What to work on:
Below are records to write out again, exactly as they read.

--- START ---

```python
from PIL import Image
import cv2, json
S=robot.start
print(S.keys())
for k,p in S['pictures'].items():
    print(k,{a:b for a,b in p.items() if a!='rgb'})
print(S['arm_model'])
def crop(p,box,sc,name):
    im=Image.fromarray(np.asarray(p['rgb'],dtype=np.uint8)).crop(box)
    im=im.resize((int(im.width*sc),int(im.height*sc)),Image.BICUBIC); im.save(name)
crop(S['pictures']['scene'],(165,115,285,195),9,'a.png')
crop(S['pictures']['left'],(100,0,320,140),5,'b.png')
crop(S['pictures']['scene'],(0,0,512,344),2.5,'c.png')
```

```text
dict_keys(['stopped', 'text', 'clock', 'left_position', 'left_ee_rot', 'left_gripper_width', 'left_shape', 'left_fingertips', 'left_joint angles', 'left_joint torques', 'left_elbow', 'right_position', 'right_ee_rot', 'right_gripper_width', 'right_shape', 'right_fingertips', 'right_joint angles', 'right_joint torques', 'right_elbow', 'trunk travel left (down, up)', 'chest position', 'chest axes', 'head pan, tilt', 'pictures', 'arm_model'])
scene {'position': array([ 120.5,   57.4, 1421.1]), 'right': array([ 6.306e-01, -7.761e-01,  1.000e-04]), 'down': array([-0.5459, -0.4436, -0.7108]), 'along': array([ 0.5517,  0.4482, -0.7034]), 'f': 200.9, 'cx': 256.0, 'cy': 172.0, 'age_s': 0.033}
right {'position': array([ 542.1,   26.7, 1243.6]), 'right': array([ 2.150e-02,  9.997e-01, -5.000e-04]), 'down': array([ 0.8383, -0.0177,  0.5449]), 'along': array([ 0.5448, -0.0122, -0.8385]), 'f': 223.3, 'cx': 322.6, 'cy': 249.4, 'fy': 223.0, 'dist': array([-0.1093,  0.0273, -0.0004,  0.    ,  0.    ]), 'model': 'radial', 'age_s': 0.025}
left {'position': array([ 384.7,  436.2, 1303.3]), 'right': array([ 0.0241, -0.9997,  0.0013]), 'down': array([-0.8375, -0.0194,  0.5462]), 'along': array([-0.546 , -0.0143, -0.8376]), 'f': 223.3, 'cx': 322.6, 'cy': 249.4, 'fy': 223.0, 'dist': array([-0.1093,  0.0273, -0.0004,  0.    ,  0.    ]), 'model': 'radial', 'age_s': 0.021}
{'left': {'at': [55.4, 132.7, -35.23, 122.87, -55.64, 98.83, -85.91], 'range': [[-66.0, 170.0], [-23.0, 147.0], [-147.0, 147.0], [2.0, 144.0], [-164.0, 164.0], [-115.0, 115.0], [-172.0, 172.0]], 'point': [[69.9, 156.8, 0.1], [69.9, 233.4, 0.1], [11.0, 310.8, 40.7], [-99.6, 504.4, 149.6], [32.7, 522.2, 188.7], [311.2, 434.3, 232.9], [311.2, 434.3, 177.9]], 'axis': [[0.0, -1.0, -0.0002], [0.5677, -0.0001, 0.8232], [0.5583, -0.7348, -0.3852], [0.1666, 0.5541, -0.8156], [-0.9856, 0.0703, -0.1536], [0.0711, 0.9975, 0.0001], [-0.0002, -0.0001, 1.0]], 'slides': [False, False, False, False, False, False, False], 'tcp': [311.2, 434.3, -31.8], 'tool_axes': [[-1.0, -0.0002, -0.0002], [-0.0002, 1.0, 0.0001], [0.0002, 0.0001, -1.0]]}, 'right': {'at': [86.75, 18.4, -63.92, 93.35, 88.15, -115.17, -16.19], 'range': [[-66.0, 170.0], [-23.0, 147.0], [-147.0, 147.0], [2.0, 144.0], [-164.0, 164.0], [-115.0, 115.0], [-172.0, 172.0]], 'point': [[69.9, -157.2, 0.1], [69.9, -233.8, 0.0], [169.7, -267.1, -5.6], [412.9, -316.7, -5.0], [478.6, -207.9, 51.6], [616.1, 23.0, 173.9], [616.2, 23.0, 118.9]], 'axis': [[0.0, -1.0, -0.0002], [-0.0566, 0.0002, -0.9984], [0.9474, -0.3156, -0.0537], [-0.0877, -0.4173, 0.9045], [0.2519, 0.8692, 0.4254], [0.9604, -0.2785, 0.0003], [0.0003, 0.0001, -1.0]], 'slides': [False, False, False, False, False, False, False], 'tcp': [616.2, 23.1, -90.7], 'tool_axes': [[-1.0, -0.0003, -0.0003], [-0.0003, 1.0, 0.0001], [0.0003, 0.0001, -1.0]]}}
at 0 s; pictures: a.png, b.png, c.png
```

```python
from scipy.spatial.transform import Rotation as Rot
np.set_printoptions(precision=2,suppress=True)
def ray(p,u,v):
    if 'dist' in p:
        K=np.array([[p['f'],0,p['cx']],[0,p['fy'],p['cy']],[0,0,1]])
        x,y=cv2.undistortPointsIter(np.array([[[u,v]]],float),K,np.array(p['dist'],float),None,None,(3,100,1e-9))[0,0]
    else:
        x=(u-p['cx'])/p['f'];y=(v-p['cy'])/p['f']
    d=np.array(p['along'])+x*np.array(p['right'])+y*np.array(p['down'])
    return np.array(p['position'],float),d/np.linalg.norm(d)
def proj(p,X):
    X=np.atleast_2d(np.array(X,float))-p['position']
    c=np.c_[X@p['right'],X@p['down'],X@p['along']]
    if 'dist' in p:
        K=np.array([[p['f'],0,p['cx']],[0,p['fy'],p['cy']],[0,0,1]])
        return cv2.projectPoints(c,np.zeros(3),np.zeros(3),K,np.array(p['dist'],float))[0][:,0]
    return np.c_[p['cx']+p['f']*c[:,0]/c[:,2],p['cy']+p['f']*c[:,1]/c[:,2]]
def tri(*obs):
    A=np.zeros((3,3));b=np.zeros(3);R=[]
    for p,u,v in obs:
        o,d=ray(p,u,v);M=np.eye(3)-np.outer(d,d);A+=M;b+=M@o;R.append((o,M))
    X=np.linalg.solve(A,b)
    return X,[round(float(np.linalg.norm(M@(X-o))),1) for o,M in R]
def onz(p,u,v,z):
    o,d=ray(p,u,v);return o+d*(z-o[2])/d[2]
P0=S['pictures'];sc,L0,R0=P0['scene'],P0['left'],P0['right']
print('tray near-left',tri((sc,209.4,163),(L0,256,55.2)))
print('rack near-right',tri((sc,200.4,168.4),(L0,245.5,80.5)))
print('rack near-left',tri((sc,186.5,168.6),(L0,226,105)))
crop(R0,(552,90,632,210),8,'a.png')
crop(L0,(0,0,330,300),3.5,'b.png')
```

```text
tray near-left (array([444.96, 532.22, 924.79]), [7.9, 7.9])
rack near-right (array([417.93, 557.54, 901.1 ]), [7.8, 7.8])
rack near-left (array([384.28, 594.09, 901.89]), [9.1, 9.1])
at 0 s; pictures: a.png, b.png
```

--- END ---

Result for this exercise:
```python
from PIL import Image
import cv2, json
S=robot.start
print(S.keys())
for k,p in S['pictures'].items():
    print(k,{a:b for a,b in p.items() if a!='rgb'})
print(S['arm_model'])
def crop(p,box,sc,name):
    im=Image.fromarray(np.asarray(p['rgb'],dtype=np.uint8)).crop(box)
    im=im.resize((int(im.width*sc),int(im.height*sc)),Image.BICUBIC); im.save(name)
crop(S['pictures']['scene'],(165,115,285,195),9,'a.png')
crop(S['pictures']['left'],(100,0,320,140),5,'b.png')
crop(S['pictures']['scene'],(0,0,512,344),2.5,'c.png')
```

```text
dict_keys(['stopped', 'text', 'clock', 'left_position', 'left_ee_rot', 'left_gripper_width', 'left_shape', 'left_fingertips', 'left_joint angles', 'left_joint torques', 'left_elbow', 'right_position', 'right_ee_rot', 'right_gripper_width', 'right_shape', 'right_fingertips', 'right_joint angles', 'right_joint torques', 'right_elbow', 'trunk travel left (down, up)', 'chest position', 'chest axes', 'head pan, tilt', 'pictures', 'arm_model'])
scene {'position': array([ 120.5,   57.4, 1421.1]), 'right': array([ 6.306e-01, -7.761e-01,  1.000e-04]), 'down': array([-0.5459, -0.4436, -0.7108]), 'along': array([ 0.5517,  0.4482, -0.7034]), 'f': 200.9, 'cx': 256.0, 'cy': 172.0, 'age_s': 0.033}
right {'position': array([ 542.1,   26.7, 1243.6]), 'right': array([ 2.150e-02,  9.997e-01, -5.000e-04]), 'down': array([ 0.8383, -0.0177,  0.5449]), 'along': array([ 0.5448, -0.0122, -0.8385]), 'f': 223.3, 'cx': 322.6, 'cy': 249.4, 'fy': 223.0, 'dist': array([-0.1093,  0.0273, -0.0004,  0.    ,  0.    ]), 'model': 'radial', 'age_s': 0.025}
left {'position': array([ 384.7,  436.2, 1303.3]), 'right': array([ 0.0241, -0.9997,  0.0013]), 'down': array([-0.8375, -0.0194,  0.5462]), 'along': array([-0.546 , -0.0143, -0.8376]), 'f': 223.3, 'cx': 322.6, 'cy': 249.4, 'fy': 223.0, 'dist': array([-0.1093,  0.0273, -0.0004,  0.    ,  0.    ]), 'model': 'radial', 'age_s': 0.021}
{'left': {'at': [55.4, 132.7, -35.23, 122.87, -55.64, 98.83, -85.91], 'range': [[-66.0, 170.0], [-23.0, 147.0], [-147.0, 147.0], [2.0, 144.0], [-164.0, 164.0], [-115.0, 115.0], [-172.0, 172.0]], 'point': [[69.9, 156.8, 0.1], [69.9, 233.4, 0.1], [11.0, 310.8, 40.7], [-99.6, 504.4, 149.6], [32.7, 522.2, 188.7], [311.2, 434.3, 232.9], [311.2, 434.3, 177.9]], 'axis': [[0.0, -1.0, -0.0002], [0.5677, -0.0001, 0.8232], [0.5583, -0.7348, -0.3852], [0.1666, 0.5541, -0.8156], [-0.9856, 0.0703, -0.1536], [0.0711, 0.9975, 0.0001], [-0.0002, -0.0001, 1.0]], 'slides': [False, False, False, False, False, False, False], 'tcp': [311.2, 434.3, -31.8], 'tool_axes': [[-1.0, -0.0002, -0.0002], [-0.0002, 1.0, 0.0001], [0.0002, 0.0001, -1.0]]}, 'right': {'at': [86.75, 18.4, -63.92, 93.35, 88.15, -115.17, -16.19], 'range': [[-66.0, 170.0], [-23.0, 147.0], [-147.0, 147.0], [2.0, 144.0], [-164.0, 164.0], [-115.0, 115.0], [-172.0, 172.0]], 'point': [[69.9, -157.2, 0.1], [69.9, -233.8, 0.0], [169.7, -267.1, -5.6], [412.9, -316.7, -5.0], [478.6, -207.9, 51.6], [616.1, 23.0, 173.9], [616.2, 23.0, 118.9]], 'axis': [[0.0, -1.0, -0.0002], [-0.0566, 0.0002, -0.9984], [0.9474, -0.3156, -0.0537], [-0.0877, -0.4173, 0.9045], [0.2519, 0.8692, 0.4254], [0.9604, -0.2785, 0.0003], [0.0003, 0.0001, -1.0]], 'slides': [False, False, False, False, False, False, False], 'tcp': [616.2, 23.1, -90.7], 'tool_axes': [[-1.0, -0.0003, -0.0003], [-0.0003, 1.0, 0.0001], [0.0003, 0.0001, -1.0]]}}
at 0 s; pictures: a.png, b.png, c.png
```

```python
from scipy.spatial.transform import Rotation as Rot
np.set_printoptions(precision=2,suppress=True)
def ray(p,u,v):
    if 'dist' in p:
        K=np.array([[p['f'],0,p['cx']],[0,p['fy'],p['cy']],[0,0,1]])
        x,y=cv2.undistortPointsIter(np.array([[[u,v]]],float),K,np.array(p['dist'],float),None,None,(3,100,1e-9))[0,0]
    else:
        x=(u-p['cx'])/p['f'];y=(v-p['cy'])/p['f']
    d=np.array(p['along'])+x*np.array(p['right'])+y*np.array(p['down'])
    return np.array(p['position'],float),d/np.linalg.norm(d)
def proj(p,X):
    X=np.atleast_2d(np.array(X,float))-p['position']
    c=np.c_[X@p['right'],X@p['down'],X@p['along']]
    if 'dist' in p:
        K=np.array([[p['f'],0,p['cx']],[0,p['fy'],p['cy']],[0,0,1]])
        return cv2.projectPoints(c,np.zeros(3),np.zeros(3),K,np.array(p['dist'],float))[0][:,0]
    return np.c_[p['cx']+p['f']*c[:,0]/c[:,2],p['cy']+p['f']*c[:,1]/c[:,2]]
def tri(*obs):
    A=np.zeros((3,3));b=np.zeros(3);R=[]
    for p,u,v in obs:
        o,d=ray(p,u,v);M=np.eye(3)-np.outer(d,d);A+=M;b+=M@o;R.append((o,M))
    X=np.linalg.solve(A,b)
    return X,[round(float(np.linalg.norm(M@(X-o))),1) for o,M in R]
def onz(p,u,v,z):
    o,d=ray(p,u,v);return o+d*(z-o[2])/d[2]
P0=S['pictures'];sc,L0,R0=P0['scene'],P0['left'],P0['right']
print('tray near-left',tri((sc,209.4,163),(L0,256,55.2)))
print('rack near-right',tri((sc,200.4,168.4),(L0,245.5,80.5)))
print('rack near-left',tri((sc,186.5,168.6),(L0,226,105)))
crop(R0,(552,90,632,210),8,'a.png')
crop(L0,(0,0,330,300),3.5,'b.png')
```

```text
tray near-left (array([444.96, 532.22, 924.79]), [7.9, 7.9])
rack near-right (array([417.93, 557.54, 901.1 ]), [7.8, 7.8])
rack near-left (array([384.28, 594.09, 901.89]), [9.1, 9.1])
at 0 s; pictures: a.png, b.png
```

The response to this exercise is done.